I grew up in Rome, Italy. Not far from the Vatican. Naturally, I was a Catholic by default. As the Monty Python song goes:
I’m a Roman Catholic
And have been since before I was born
And the one thing they say about Catholics is:
They’ll take you as soon as you’re warm
That lasted about 15 years, until I discovered philosophy. Since I was attending a type of school called a Scientific Lyceum, preparatory for college in the sciences, I had to take three years of philosophy. My teacher, Enrica Chiaromonte, made the subject matter truly come alive and I was hooked. As part of my own philosophical explorations I read Bertrand Russell’s autobiography, which led me to his famous Why I am Not a Christian. That was it. Already simmering doubts about the logical absurdity of concepts like the Trinity and Transubstantiation suddenly boiled over. I was out of the Church.
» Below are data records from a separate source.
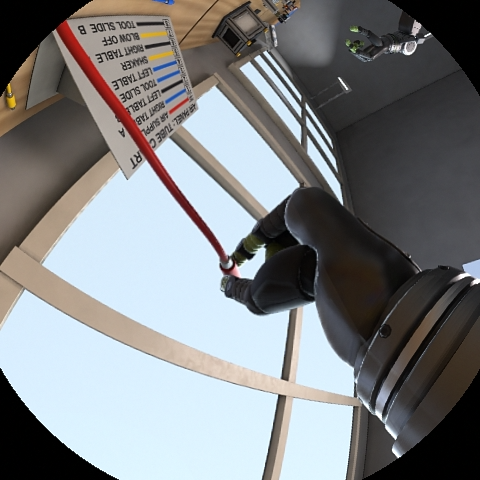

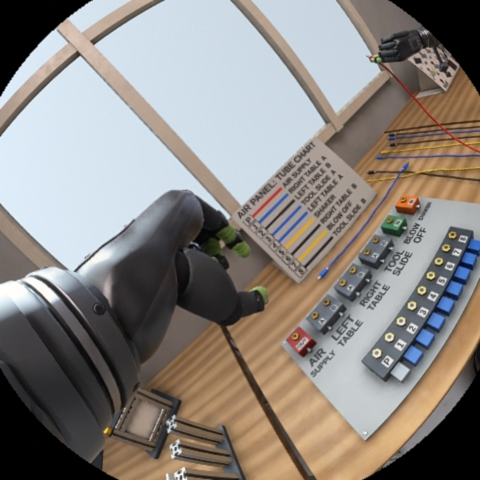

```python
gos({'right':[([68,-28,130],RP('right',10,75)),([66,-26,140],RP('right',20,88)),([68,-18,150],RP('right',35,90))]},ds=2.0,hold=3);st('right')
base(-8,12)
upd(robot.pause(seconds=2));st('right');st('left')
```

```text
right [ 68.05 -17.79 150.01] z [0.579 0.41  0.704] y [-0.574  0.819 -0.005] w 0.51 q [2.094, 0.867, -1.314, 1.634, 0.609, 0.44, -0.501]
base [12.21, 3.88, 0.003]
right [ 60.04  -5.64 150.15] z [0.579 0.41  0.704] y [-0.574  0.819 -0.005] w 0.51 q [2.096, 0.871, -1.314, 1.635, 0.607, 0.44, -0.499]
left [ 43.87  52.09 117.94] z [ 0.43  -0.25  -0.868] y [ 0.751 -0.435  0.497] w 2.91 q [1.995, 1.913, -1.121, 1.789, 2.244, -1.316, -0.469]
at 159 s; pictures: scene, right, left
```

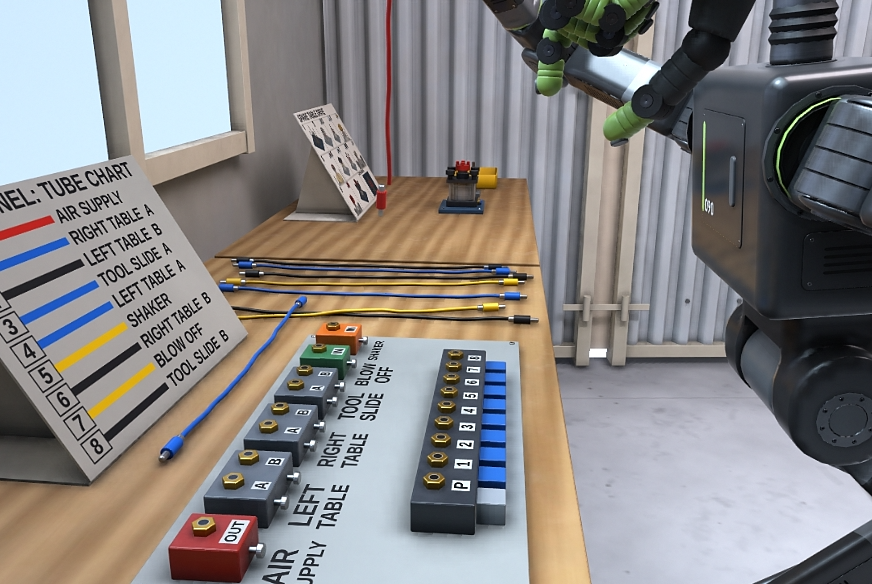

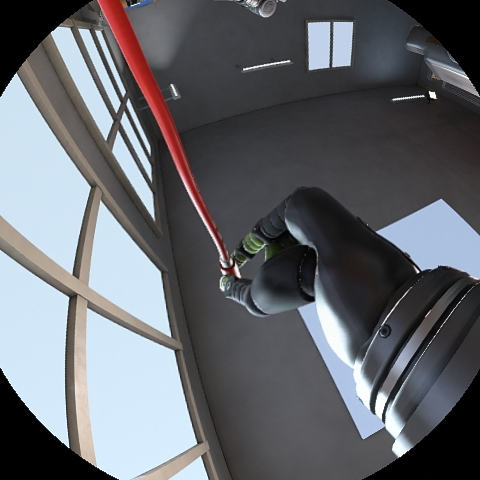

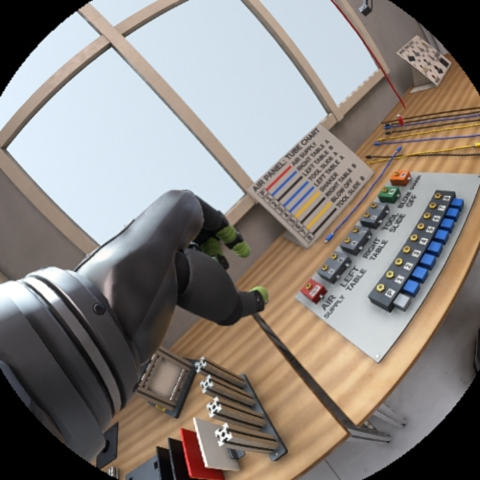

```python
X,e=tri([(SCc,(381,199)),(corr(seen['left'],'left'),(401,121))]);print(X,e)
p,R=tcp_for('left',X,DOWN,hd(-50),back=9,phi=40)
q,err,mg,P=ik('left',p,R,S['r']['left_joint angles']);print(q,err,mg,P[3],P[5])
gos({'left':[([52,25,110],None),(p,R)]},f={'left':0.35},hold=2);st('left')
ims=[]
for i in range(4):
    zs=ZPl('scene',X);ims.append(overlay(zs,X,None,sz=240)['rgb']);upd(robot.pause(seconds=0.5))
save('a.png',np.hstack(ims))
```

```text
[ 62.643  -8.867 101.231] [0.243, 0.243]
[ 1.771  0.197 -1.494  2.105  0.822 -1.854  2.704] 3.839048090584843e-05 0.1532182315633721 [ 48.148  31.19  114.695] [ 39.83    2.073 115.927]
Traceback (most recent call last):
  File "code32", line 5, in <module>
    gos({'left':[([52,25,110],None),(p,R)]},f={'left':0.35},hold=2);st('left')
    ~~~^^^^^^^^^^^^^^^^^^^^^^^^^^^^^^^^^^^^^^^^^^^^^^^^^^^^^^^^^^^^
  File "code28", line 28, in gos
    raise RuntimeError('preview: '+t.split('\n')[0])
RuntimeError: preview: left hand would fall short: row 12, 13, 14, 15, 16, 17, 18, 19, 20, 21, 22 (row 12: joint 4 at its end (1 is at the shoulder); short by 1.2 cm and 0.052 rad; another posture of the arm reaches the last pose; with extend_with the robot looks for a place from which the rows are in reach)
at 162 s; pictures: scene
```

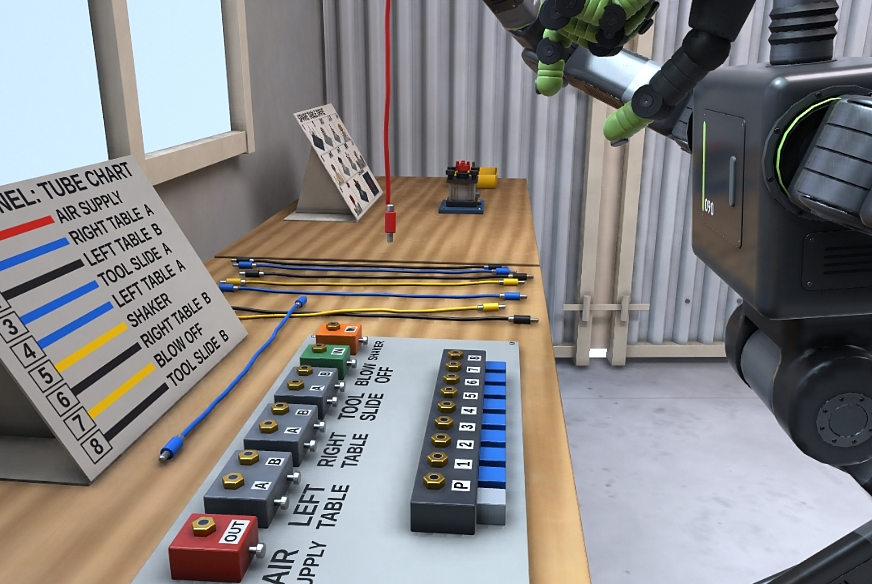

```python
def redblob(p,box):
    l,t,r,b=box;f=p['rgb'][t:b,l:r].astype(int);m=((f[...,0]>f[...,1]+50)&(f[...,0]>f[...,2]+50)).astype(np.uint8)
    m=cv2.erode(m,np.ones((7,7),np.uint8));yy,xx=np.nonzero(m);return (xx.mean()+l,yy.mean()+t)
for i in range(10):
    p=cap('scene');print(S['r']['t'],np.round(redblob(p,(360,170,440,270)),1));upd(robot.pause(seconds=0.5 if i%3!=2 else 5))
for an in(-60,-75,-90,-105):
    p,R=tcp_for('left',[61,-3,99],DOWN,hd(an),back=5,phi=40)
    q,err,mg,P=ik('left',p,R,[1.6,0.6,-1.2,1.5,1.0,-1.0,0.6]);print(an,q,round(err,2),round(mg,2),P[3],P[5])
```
Yet, people — especially teenagers (and middle aged men, as we shall see below) — need some kind of guidance or framework to live their lives. Some way of thinking that helps them prioritize things and make decisions. I very quickly zoomed on the philosophy of secular humanism as my guide, in large part because one of the people I admired the most as a kid, the astronomer Carl Sagan, was a secular humanist.
Secular humanism served me well for decades, and I had the honor later on of meeting one of the leading figures of the movement in the United States, Paul Kurtz. Through Kurtz and his associates I discovered scientific skepticism, a grassroots movement devoted to the fight against pseudoscience and other kinds of nonsense. That too changed my life for the better, giving me the opportunity to to do positive for society outside of my academic research and teaching. I wrote two books on related topics, one on creationism and the other on pseudoscience more broadly. Keep this in mind, because skepticism will reappear near the end of this essay.
Then my midlife crisis came. Nothing overly out of the ordinary. My wife at the time unexpectedly asked me for a divorce. My father died of cancer. I got a new job and moved a thousand miles. Any psychologist would tell you that one of those events is stressful. When several of them happen in the span of a few months you get thrown…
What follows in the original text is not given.